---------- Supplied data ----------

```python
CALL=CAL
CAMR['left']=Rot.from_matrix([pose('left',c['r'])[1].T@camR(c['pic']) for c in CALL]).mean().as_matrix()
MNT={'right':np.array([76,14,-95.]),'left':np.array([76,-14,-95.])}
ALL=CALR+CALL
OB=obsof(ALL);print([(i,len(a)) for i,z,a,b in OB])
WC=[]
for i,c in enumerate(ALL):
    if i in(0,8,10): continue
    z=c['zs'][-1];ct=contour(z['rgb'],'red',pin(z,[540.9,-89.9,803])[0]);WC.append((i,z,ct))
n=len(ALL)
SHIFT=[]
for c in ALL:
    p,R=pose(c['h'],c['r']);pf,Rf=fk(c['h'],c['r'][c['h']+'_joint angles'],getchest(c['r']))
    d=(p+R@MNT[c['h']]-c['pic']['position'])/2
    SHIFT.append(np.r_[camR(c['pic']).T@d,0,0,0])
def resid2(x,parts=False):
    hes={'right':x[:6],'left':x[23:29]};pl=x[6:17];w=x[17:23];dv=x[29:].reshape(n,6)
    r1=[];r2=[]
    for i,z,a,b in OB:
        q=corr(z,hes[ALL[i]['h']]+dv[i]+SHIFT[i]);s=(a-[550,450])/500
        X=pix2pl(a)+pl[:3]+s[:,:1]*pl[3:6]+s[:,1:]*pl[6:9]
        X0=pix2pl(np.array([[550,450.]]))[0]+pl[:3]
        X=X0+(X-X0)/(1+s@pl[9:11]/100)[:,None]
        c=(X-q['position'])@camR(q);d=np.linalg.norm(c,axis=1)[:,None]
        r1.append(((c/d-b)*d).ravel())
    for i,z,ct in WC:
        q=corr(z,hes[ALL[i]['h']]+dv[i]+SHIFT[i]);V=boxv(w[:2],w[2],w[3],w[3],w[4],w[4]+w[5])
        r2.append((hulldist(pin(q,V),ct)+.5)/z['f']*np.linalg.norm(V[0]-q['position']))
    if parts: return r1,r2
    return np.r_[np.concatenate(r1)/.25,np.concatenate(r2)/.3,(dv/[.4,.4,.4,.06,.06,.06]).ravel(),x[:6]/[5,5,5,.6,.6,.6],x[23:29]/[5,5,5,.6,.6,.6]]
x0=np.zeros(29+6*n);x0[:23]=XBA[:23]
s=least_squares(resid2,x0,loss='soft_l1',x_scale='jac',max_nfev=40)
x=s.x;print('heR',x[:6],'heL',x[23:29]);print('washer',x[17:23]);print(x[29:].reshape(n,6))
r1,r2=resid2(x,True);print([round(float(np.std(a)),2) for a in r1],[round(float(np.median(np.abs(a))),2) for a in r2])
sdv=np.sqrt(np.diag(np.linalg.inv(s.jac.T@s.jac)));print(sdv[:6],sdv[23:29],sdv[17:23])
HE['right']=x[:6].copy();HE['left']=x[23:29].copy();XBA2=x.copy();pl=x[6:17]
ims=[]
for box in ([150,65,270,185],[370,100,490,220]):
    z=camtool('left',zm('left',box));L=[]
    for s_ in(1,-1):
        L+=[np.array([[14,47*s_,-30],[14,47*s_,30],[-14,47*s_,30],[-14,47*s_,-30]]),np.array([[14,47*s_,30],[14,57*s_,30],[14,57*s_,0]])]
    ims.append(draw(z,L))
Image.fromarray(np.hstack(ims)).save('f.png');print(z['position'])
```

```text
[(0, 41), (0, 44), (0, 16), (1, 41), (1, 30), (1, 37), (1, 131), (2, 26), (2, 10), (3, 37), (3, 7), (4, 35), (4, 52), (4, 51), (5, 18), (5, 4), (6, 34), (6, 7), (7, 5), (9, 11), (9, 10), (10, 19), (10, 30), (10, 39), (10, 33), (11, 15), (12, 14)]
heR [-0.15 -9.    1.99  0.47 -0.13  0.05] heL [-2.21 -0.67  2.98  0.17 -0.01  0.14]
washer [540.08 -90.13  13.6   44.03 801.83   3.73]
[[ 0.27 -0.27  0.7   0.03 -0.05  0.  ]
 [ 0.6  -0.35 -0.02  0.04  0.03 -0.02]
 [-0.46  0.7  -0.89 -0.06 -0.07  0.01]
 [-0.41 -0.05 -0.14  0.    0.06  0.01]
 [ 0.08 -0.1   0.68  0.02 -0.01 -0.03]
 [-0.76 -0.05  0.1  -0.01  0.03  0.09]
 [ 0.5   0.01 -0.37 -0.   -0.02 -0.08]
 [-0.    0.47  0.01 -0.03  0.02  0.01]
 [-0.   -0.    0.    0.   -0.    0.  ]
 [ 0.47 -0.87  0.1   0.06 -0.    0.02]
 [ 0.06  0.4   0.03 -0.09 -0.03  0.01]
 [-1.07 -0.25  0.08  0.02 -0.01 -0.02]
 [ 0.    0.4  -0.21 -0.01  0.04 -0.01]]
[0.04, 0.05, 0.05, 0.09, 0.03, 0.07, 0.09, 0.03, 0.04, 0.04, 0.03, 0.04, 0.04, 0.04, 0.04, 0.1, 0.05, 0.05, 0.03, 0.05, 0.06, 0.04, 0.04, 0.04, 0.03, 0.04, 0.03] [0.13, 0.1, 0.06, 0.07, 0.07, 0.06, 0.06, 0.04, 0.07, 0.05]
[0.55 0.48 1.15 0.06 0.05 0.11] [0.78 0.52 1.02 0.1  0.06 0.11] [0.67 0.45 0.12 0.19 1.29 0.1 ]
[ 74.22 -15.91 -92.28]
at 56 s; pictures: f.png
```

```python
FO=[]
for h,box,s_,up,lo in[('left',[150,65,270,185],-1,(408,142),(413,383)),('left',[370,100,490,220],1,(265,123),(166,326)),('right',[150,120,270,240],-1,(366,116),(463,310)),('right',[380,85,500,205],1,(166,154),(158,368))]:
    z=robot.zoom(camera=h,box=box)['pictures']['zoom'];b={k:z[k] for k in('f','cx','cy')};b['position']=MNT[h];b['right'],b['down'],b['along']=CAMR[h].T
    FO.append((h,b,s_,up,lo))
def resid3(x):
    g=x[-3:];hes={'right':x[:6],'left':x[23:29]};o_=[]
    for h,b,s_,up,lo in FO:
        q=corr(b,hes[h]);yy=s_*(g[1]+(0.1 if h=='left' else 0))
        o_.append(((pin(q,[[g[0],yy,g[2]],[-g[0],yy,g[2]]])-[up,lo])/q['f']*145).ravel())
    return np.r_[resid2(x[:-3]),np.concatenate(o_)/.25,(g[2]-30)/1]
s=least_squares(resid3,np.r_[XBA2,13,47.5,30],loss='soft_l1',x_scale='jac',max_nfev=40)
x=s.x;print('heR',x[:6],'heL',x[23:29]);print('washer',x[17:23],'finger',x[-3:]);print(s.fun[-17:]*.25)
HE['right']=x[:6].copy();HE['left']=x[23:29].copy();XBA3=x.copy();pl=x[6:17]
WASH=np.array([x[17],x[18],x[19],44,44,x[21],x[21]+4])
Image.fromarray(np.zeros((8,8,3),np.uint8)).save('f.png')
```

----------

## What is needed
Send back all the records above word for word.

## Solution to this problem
```python
CALL=CAL
CAMR['left']=Rot.from_matrix([pose('left',c['r'])[1].T@camR(c['pic']) for c in CALL]).mean().as_matrix()
MNT={'right':np.array([76,14,-95.]),'left':np.array([76,-14,-95.])}
ALL=CALR+CALL
OB=obsof(ALL);print([(i,len(a)) for i,z,a,b in OB])
WC=[]
for i,c in enumerate(ALL):
    if i in(0,8,10): continue
    z=c['zs'][-1];ct=contour(z['rgb'],'red',pin(z,[540.9,-89.9,803])[0]);WC.append((i,z,ct))
n=len(ALL)
SHIFT=[]
for c in ALL:
    p,R=pose(c['h'],c['r']);pf,Rf=fk(c['h'],c['r'][c['h']+'_joint angles'],getchest(c['r']))
    d=(p+R@MNT[c['h']]-c['pic']['position'])/2
    SHIFT.append(np.r_[camR(c['pic']).T@d,0,0,0])
def resid2(x,parts=False):
    hes={'right':x[:6],'left':x[23:29]};pl=x[6:17];w=x[17:23];dv=x[29:].reshape(n,6)
    r1=[];r2=[]
    for i,z,a,b in OB:
        q=corr(z,hes[ALL[i]['h']]+dv[i]+SHIFT[i]);s=(a-[550,450])/500
        X=pix2pl(a)+pl[:3]+s[:,:1]*pl[3:6]+s[:,1:]*pl[6:9]
        X0=pix2pl(np.array([[550,450.]]))[0]+pl[:3]
        X=X0+(X-X0)/(1+s@pl[9:11]/100)[:,None]
        c=(X-q['position'])@camR(q);d=np.linalg.norm(c,axis=1)[:,None]
        r1.append(((c/d-b)*d).ravel())
    for i,z,ct in WC:
        q=corr(z,hes[ALL[i]['h']]+dv[i]+SHIFT[i]);V=boxv(w[:2],w[2],w[3],w[3],w[4],w[4]+w[5])
        r2.append((hulldist(pin(q,V),ct)+.5)/z['f']*np.linalg.norm(V[0]-q['position']))
    if parts: return r1,r2
    return np.r_[np.concatenate(r1)/.25,np.concatenate(r2)/.3,(dv/[.4,.4,.4,.06,.06,.06]).ravel(),x[:6]/[5,5,5,.6,.6,.6],x[23:29]/[5,5,5,.6,.6,.6]]
x0=np.zeros(29+6*n);x0[:23]=XBA[:23]
s=least_squares(resid2,x0,loss='soft_l1',x_scale='jac',max_nfev=40)
x=s.x;print('heR',x[:6],'heL',x[23:29]);print('washer',x[17:23]);print(x[29:].reshape(n,6))
r1,r2=resid2(x,True);print([round(float(np.std(a)),2) for a in r1],[round(float(np.median(np.abs(a))),2) for a in r2])
sdv=np.sqrt(np.diag(np.linalg.inv(s.jac.T@s.jac)));print(sdv[:6],sdv[23:29],sdv[17:23])
HE['right']=x[:6].copy();HE['left']=x[23:29].copy();XBA2=x.copy();pl=x[6:17]
ims=[]
for box in ([150,65,270,185],[370,100,490,220]):
    z=camtool('left',zm('left',box));L=[]
    for s_ in(1,-1):
        L+=[np.array([[14,47*s_,-30],[14,47*s_,30],[-14,47*s_,30],[-14,47*s_,-30]]),np.array([[14,47*s_,30],[14,57*s_,30],[14,57*s_,0]])]
    ims.append(draw(z,L))
Image.fromarray(np.hstack(ims)).save('f.png');print(z['position'])
```

```text
[(0, 41), (0, 44), (0, 16), (1, 41), (1, 30), (1, 37), (1, 131), (2, 26), (2, 10), (3, 37), (3, 7), (4, 35), (4, 52), (4, 51), (5, 18), (5, 4), (6, 34), (6, 7), (7, 5), (9, 11), (9, 10), (10, 19), (10, 30), (10, 39), (10, 33), (11, 15), (12, 14)]
heR [-0.15 -9.    1.99  0.47 -0.13  0.05] heL [-2.21 -0.67  2.98  0.17 -0.01  0.14]
washer [540.08 -90.13  13.6   44.03 801.83   3.73]
[[ 0.27 -0.27  0.7   0.03 -0.05  0.  ]
 [ 0.6  -0.35 -0.02  0.04  0.03 -0.02]
 [-0.46  0.7  -0.89 -0.06 -0.07  0.01]
 [-0.41 -0.05 -0.14  0.    0.06  0.01]
 [ 0.08 -0.1   0.68  0.02 -0.01 -0.03]
 [-0.76 -0.05  0.1  -0.01  0.03  0.09]
 [ 0.5   0.01 -0.37 -0.   -0.02 -0.08]
 [-0.    0.47  0.01 -0.03  0.02  0.01]
 [-0.   -0.    0.    0.   -0.    0.  ]
 [ 0.47 -0.87  0.1   0.06 -0.    0.02]
 [ 0.06  0.4   0.03 -0.09 -0.03  0.01]
 [-1.07 -0.25  0.08  0.02 -0.01 -0.02]
 [ 0.    0.4  -0.21 -0.01  0.04 -0.01]]
[0.04, 0.05, 0.05, 0.09, 0.03, 0.07, 0.09, 0.03, 0.04, 0.04, 0.03, 0.04, 0.04, 0.04, 0.04, 0.1, 0.05, 0.05, 0.03, 0.05, 0.06, 0.04, 0.04, 0.04, 0.03, 0.04, 0.03] [0.13, 0.1, 0.06, 0.07, 0.07, 0.06, 0.06, 0.04, 0.07, 0.05]
[0.55 0.48 1.15 0.06 0.05 0.11] [0.78 0.52 1.02 0.1  0.06 0.11] [0.67 0.45 0.12 0.19 1.29 0.1 ]
[ 74.22 -15.91 -92.28]
at 56 s; pictures: f.png
```

```python
FO=[]
for h,box,s_,up,lo in[('left',[150,65,270,185],-1,(408,142),(413,383)),('left',[370,100,490,220],1,(265,123),(166,326)),('right',[150,120,270,240],-1,(366,116),(463,310)),('right',[380,85,500,205],1,(166,154),(158,368))]:
    z=robot.zoom(camera=h,box=box)['pictures']['zoom'];b={k:z[k] for k in('f','cx','cy')};b['position']=MNT[h];b['right'],b['down'],b['along']=CAMR[h].T
    FO.append((h,b,s_,up,lo))
def resid3(x):
    g=x[-3:];hes={'right':x[:6],'left':x[23:29]};o_=[]
    for h,b,s_,up,lo in FO:
        q=corr(b,hes[h]);yy=s_*(g[1]+(0.1 if h=='left' else 0))
        o_.append(((pin(q,[[g[0],yy,g[2]],[-g[0],yy,g[2]]])-[up,lo])/q['f']*145).ravel())
    return np.r_[resid2(x[:-3]),np.concatenate(o_)/.25,(g[2]-30)/1]
s=least_squares(resid3,np.r_[XBA2,13,47.5,30],loss='soft_l1',x_scale='jac',max_nfev=40)
x=s.x;print('heR',x[:6],'heL',x[23:29]);print('washer',x[17:23],'finger',x[-3:]);print(s.fun[-17:]*.25)
HE['right']=x[:6].copy();HE['left']=x[23:29].copy();XBA3=x.copy();pl=x[6:17]
WASH=np.array([x[17],x[18],x[19],44,44,x[21],x[21]+4])
Image.fromarray(np.zeros((8,8,3),np.uint8)).save('f.png')
```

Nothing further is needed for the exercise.